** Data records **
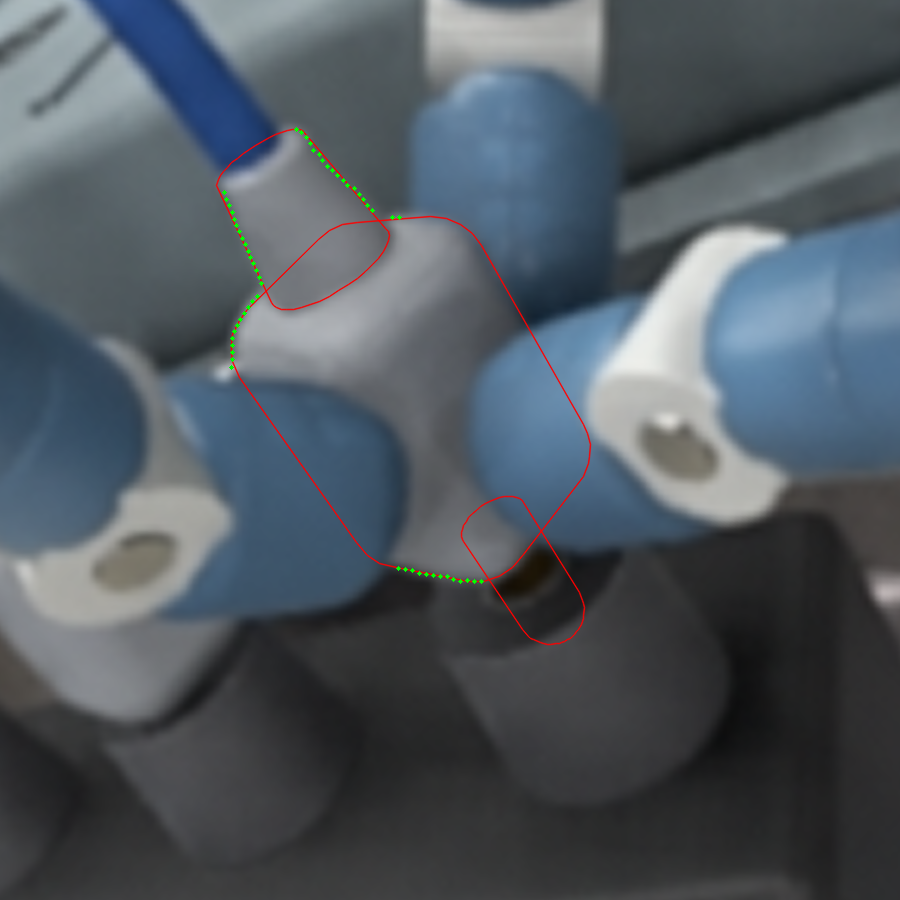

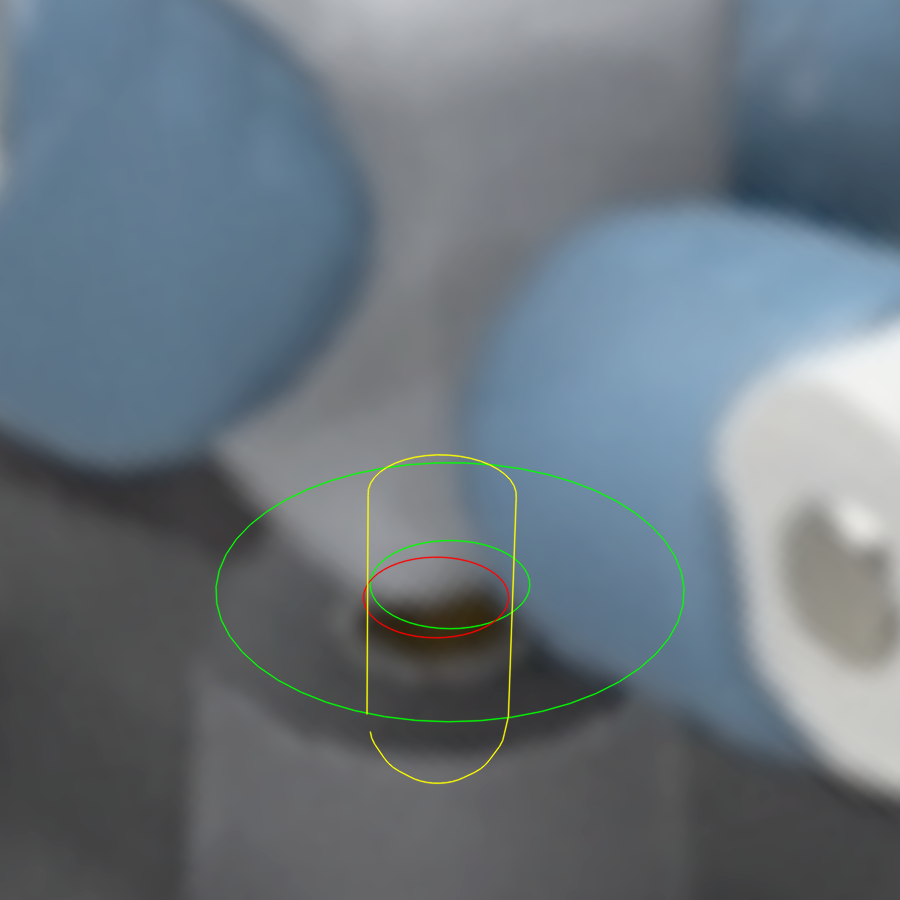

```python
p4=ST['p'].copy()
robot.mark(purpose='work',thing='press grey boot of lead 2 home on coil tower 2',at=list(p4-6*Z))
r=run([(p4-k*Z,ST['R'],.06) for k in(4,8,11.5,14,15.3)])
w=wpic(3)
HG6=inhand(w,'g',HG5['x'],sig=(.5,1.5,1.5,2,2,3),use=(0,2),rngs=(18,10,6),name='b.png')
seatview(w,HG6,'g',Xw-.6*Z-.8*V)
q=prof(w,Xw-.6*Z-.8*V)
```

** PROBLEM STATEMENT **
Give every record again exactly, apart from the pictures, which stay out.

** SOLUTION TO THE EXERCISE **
```python
p4=ST['p'].copy()
robot.mark(purpose='work',thing='press grey boot of lead 2 home on coil tower 2',at=list(p4-6*Z))
r=run([(p4-k*Z,ST['R'],.06) for k in(4,8,11.5,14,15.3)])
w=wpic(3)
HG6=inhand(w,'g',HG5['x'],sig=(.5,1.5,1.5,2,2,3),use=(0,2),rngs=(18,10,6),name='b.png')
seatview(w,HG6,'g',Xw-.6*Z-.8*V)
q=prof(w,Xw-.6*Z-.8*V)
```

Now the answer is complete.